Scontri allo stadio in Egitto: polemiche sulla polizia - Fotogallery
Violenze alla fine della partita di calcio a Port Said. Secondo gli ultimi dati del ministero della Sanità egiziano sono 74 le persone uccise, i feriti sarebbero un migliaio. Il ruolo della polizia e i pochi controlli hanno fatto scattare la polemica
Sarebbero 74 le persone che hanno perso la vita negli scontri allo stadio a Port Said, secondo Al Jazeera. L’Assemblea del Popolo, il parlamento egiziano, si riunirà per una seduta di straordinaria ed è stato annunciato che verrà aperta un’inchiesta.
Verso la fine di una partita di calcio di serie A sono scoppiate violenze che hanno coinvolto i sostenitori delle squadre dell’Al-Masry e dell’Al-Ahly, causando centinaia di feriti, tra cui anche alcuni giocatori e alcuni uomini del personale di sicurezza. La federazione calcistica egiziana ha sospeso a tempo indeterminato le partite del campionato di serie A. Il ministero della Sanità egiziano ha precisato che la maggior parte delle vittime sarebbero morte per soffocamento o perché colpite alla testa da bottiglie e pietre.
La guerriglia ha avuto inizio quando i tifosi dell’Al-Masry (squadra locale che aveva vinto 3 a 1) hanno invaso il campo lanciando pietre e bottiglie contro i giocatori dell’Al-Ahly che sono stati evacuati dagli elicotteri mandati dall’esercito. Per ora, si hanno notizie di 47 arresti.
Ma le violenze a Port Said hanno avuto eco e gli scontri sono arrivati anche allo stadio del Cairo quando, dopo le notizie di Port Said, è stata interrotta la partita: i tifosi hanno reagito appiccando dei fuochi sugli spalti. I Fratelli Musulmani, dopo la strage, hanno accusato i sostenitori dell’ex dittatore Hosni Mubarak di essere i responsabili delle violenze:
"Gli eventi sono stati pianificati e sono un messaggio dei sostenitori dell’ex regime"
ha detto il deputato Essam al-Erian sul sito del Partito Libertà e Giustizia, formazione politica della Fratellanza.
Ma sugli scontri si sono levate molte voci e polemiche.
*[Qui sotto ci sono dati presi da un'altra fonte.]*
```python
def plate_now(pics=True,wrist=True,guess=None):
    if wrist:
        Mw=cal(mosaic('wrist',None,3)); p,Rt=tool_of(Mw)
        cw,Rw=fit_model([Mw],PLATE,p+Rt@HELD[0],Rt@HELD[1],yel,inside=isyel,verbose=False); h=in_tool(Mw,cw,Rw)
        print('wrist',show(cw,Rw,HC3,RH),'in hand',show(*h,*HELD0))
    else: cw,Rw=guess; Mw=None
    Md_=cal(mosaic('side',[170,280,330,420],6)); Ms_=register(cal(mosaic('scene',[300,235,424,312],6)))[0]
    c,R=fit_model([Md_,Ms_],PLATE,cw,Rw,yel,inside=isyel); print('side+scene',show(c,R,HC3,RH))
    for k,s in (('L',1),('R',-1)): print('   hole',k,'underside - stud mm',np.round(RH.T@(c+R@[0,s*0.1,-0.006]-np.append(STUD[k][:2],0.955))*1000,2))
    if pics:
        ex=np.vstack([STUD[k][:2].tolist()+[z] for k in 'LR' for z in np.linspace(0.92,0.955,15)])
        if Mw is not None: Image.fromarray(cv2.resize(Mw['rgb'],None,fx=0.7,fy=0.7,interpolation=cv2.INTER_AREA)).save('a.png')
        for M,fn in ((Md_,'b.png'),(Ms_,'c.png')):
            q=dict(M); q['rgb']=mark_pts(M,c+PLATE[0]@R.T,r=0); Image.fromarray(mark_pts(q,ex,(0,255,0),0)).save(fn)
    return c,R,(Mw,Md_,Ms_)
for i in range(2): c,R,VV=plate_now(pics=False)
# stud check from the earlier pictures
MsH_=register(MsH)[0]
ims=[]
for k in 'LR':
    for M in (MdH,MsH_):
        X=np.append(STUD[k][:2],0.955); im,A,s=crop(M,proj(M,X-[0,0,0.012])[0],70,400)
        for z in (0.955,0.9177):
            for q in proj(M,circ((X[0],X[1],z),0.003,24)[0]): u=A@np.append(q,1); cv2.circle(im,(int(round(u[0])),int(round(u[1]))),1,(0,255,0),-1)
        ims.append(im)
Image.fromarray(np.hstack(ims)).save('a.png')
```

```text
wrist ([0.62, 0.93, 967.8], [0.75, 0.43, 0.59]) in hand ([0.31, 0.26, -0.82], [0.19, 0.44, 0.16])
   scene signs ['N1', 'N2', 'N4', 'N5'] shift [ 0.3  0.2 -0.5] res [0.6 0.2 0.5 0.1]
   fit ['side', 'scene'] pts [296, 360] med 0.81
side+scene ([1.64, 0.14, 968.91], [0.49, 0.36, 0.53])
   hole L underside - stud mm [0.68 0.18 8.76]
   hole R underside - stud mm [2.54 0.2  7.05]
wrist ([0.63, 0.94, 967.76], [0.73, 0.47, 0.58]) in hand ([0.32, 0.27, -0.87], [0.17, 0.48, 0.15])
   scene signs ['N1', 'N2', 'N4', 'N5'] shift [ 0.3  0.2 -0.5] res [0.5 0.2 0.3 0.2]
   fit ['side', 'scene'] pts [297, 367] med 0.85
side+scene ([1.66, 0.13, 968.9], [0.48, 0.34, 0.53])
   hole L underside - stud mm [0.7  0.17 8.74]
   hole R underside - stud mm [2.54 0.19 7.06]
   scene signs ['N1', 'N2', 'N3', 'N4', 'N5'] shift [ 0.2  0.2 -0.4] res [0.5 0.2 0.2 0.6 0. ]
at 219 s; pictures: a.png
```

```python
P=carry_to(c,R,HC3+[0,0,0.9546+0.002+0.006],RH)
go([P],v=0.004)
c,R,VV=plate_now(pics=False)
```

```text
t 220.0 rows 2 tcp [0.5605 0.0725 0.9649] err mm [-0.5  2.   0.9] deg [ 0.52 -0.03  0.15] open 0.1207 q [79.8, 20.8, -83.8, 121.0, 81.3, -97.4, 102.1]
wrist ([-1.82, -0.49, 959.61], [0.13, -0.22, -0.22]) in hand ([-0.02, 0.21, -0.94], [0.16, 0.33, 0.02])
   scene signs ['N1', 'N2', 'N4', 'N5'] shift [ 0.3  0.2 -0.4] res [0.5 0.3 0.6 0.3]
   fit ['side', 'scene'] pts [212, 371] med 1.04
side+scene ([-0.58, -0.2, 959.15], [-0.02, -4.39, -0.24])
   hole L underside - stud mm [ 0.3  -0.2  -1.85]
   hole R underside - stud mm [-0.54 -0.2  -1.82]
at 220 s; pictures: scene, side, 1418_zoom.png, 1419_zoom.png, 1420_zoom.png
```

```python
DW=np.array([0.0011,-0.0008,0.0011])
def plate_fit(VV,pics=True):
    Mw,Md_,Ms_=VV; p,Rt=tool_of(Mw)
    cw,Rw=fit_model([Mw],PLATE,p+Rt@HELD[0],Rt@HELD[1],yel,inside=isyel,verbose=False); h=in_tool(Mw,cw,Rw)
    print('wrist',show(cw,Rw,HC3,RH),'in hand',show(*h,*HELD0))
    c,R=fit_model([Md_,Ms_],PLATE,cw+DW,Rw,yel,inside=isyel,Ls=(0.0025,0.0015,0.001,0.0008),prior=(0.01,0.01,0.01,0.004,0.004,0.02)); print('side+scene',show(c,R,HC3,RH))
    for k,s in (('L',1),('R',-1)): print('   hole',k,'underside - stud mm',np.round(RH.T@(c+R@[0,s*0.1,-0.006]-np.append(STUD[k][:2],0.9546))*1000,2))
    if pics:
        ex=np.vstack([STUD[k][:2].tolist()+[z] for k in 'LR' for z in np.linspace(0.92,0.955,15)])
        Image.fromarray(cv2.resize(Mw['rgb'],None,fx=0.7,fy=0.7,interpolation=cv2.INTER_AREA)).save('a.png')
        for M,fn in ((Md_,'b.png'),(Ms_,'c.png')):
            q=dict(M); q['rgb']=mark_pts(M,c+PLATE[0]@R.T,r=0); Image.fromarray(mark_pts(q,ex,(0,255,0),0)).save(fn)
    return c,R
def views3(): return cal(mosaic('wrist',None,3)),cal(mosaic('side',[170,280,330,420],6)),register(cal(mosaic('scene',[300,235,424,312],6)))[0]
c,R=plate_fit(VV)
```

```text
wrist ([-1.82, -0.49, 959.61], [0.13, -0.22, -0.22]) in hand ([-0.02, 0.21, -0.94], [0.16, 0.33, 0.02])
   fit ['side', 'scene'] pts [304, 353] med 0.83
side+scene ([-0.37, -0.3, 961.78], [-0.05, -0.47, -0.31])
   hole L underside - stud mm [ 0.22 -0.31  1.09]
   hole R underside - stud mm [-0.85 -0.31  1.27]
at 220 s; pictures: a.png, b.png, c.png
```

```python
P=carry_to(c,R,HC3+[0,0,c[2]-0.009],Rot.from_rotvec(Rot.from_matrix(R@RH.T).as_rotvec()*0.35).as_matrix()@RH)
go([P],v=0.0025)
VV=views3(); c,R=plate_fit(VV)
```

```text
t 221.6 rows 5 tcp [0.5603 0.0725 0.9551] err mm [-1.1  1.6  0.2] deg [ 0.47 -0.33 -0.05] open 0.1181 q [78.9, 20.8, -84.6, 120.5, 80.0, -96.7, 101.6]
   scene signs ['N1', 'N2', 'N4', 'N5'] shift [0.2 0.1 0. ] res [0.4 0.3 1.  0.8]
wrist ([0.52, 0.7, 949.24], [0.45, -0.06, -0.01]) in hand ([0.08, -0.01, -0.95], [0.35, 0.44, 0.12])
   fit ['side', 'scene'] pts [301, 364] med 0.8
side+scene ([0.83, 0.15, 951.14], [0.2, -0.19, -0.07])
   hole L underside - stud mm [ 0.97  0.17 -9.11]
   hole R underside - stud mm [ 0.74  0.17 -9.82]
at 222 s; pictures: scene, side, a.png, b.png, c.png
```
Le violenze sono scoppiate all'improvviso e hanno colto la polizia impreparata. Ma alcuni semplici controlli all'entrata dello stadio sarebbero potuti essere utili. L'inviato della BBC, Jon Leyne, ha raccontato della poca sicurezza allo stadio che ha permesso ai tifosi di portare coltelli e altri oggetti pericolosi. Jon Leyne racconta poi che i tifosi egiziani sono conosciuti per la loro violenza e la polizia ha abbassato i livelli di sicurezza nel paese già da tempo, dopo gli scontri del 2011.
Anche il New York Times riporta le parole di alcuni giocatori e alcuni testimoni. Mohammed Abu Trika, un giocatore famoso del Al Ahly, si è espresso in maniera molto critica nei confronti della polizia:
"Le persone stanno morendo, e nessuno sta facendo niente. Sembra una guerra. La vita è davvero così di poco valore?"